Likewise, Article 29 bis of the scheme directive obliges decision-makers to monitor the dynamics of supply and demand and to intervene by reducing or increasing supply if deemed necessary. While the purpose of Article 29 bis is again to try to get prices to rise in an orderly fashion, the actual rules it contains are murky in nature and very open to interpretation. In addition, the many sovereigns concerned will want different prices depending on their industries included in the ETS, thus creating in some way a potential conflict of interest between the participants and thus increasing the difficulty of intervention via Article 29 bis. .
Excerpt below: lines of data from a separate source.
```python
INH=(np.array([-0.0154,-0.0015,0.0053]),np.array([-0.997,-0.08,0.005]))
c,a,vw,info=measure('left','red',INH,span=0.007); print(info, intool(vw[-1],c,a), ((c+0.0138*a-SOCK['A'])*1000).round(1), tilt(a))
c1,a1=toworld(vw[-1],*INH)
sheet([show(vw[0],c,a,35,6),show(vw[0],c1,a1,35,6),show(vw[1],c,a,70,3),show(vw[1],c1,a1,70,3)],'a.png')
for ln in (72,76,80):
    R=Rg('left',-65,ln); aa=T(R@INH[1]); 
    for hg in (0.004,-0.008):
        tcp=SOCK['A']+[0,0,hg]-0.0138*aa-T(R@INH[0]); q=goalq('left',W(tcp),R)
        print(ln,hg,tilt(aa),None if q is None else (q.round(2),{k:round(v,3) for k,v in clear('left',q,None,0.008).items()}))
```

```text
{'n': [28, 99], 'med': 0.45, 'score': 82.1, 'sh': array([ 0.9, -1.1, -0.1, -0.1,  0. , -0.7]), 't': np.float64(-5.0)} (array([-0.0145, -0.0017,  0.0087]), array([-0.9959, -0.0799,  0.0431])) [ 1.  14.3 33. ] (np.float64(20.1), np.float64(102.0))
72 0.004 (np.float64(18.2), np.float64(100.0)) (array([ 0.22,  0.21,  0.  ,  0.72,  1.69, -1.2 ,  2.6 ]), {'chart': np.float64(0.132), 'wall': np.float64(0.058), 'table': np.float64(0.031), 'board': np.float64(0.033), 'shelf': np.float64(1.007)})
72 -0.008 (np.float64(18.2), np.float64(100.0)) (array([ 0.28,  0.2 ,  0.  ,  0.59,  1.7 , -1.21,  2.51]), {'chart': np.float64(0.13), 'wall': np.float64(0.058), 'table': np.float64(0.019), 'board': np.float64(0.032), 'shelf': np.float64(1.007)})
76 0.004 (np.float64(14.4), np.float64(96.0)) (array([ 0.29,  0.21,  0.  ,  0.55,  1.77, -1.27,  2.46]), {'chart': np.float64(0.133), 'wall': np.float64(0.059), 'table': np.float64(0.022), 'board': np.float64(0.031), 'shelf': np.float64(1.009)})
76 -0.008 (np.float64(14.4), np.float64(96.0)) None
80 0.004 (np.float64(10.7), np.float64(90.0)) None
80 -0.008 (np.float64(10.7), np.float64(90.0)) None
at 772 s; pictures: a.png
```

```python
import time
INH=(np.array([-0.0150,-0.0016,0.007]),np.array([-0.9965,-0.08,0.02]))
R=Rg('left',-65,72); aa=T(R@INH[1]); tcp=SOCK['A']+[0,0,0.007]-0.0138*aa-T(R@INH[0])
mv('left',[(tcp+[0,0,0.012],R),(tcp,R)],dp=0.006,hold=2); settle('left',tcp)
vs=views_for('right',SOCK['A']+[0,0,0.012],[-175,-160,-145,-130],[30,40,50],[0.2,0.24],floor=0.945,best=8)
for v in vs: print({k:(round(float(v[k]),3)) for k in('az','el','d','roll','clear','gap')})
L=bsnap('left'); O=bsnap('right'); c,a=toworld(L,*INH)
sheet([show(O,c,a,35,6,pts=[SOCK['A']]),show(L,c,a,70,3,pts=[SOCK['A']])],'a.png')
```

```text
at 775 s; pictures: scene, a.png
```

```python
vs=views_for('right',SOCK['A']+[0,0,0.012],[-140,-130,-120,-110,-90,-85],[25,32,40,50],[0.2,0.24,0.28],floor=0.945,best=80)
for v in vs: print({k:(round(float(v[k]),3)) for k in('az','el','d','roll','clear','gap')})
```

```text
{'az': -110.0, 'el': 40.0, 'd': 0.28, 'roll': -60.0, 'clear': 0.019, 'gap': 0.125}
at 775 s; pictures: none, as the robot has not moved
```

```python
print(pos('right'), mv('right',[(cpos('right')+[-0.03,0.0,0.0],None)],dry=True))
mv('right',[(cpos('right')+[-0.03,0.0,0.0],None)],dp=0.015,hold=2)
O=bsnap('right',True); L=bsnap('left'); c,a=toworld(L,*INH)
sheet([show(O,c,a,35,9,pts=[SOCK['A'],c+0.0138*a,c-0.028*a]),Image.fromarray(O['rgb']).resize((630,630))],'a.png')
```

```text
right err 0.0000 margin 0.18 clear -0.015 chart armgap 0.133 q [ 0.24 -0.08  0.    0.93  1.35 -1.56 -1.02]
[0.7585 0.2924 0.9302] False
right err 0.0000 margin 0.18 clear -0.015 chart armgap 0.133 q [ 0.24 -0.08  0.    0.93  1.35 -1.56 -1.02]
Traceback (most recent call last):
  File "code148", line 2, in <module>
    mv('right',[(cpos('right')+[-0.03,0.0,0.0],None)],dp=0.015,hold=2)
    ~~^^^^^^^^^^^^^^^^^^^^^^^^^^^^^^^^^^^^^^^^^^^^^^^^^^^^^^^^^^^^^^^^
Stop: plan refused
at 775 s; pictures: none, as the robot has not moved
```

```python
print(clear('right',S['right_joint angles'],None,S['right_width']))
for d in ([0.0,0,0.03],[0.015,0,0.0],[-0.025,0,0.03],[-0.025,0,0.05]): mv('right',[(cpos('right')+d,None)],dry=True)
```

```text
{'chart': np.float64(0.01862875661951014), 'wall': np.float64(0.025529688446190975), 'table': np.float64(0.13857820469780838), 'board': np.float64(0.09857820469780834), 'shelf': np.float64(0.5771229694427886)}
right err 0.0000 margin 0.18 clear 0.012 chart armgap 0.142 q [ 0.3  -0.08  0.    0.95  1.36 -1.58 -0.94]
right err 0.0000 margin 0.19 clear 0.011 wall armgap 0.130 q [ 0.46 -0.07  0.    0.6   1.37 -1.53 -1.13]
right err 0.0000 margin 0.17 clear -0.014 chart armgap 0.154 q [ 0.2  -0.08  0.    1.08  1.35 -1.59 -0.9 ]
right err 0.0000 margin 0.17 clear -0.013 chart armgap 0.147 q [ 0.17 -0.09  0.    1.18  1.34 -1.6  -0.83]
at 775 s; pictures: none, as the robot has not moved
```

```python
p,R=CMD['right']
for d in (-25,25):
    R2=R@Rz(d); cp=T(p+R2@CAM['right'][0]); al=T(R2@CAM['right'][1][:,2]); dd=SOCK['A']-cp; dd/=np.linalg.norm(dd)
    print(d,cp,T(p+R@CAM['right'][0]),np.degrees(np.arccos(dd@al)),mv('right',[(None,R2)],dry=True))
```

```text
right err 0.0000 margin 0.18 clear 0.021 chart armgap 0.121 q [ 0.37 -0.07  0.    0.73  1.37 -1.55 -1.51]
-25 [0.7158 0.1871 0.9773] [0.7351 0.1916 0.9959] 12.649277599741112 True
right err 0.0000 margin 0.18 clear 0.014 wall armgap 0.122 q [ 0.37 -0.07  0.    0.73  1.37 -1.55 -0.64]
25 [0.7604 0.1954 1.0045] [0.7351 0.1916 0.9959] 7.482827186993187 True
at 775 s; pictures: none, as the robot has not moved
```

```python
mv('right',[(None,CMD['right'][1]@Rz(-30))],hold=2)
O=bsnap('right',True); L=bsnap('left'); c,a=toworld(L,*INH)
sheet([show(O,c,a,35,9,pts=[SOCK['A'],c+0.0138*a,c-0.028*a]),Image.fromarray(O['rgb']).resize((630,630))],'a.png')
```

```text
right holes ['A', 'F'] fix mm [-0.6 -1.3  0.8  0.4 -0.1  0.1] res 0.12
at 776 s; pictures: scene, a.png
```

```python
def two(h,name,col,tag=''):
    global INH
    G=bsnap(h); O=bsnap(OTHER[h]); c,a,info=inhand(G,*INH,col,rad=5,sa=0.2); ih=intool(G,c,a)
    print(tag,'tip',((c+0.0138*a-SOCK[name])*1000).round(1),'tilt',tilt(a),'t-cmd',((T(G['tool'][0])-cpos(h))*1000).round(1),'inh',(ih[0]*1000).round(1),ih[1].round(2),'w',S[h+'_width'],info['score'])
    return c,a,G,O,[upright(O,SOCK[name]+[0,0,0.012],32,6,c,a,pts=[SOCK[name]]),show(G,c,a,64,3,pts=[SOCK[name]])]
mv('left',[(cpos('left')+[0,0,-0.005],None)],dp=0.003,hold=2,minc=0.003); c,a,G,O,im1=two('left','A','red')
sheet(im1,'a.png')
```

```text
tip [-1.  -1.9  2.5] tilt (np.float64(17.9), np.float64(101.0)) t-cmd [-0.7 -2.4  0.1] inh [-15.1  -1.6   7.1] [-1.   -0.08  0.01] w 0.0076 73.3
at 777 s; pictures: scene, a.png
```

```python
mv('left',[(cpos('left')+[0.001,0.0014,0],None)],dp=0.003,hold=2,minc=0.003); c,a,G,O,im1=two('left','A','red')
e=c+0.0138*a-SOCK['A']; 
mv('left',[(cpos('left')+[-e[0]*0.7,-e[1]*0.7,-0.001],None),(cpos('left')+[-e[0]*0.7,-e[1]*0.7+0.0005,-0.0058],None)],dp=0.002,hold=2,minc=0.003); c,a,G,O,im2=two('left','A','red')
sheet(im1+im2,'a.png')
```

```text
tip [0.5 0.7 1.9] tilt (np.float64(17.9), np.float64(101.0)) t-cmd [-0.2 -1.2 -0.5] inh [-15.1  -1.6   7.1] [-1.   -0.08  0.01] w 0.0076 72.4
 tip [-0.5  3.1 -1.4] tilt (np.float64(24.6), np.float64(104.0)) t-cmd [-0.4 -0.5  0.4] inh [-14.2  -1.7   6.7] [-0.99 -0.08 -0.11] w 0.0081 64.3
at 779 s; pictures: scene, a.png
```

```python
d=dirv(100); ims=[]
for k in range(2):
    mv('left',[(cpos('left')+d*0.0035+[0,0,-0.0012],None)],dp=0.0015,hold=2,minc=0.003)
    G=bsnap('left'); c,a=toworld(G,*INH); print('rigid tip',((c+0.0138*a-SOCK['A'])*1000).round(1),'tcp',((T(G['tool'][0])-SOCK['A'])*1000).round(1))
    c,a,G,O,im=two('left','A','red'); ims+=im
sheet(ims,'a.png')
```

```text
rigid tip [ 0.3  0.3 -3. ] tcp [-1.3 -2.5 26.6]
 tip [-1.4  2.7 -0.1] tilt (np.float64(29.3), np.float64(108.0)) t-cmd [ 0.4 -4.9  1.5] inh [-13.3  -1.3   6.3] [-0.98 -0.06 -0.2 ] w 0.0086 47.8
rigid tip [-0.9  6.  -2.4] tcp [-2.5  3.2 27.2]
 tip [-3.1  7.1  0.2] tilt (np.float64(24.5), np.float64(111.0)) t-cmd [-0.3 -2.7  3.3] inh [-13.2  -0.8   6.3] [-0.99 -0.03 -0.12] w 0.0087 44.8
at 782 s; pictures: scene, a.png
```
While the most important risk is an excessive rise in prices to the point that policymakers deem it appropriate to intervene, such a risk could be considered insignificant given that prices must go up first to justify such intervention. To be clear, policymakers most certainly want higher prices. These measures are more aimed at achieving these higher prices in an orderly manner. Ultimately, the priority of the program is to reduce GHG emissions, and if the price has to go up to achieve that, so be it.
Techniques and means of negotiating
To top it off for EU carbon allowances, it’s the technical aspects. The allowances themselves can be traded on the futures market. This US futures market has a market capitalization of nearly $ 300 billion with a significant level of liquidity.
From a long-term technical standpoint, the recent breakout of the decade and the base model remain immensely optimistic.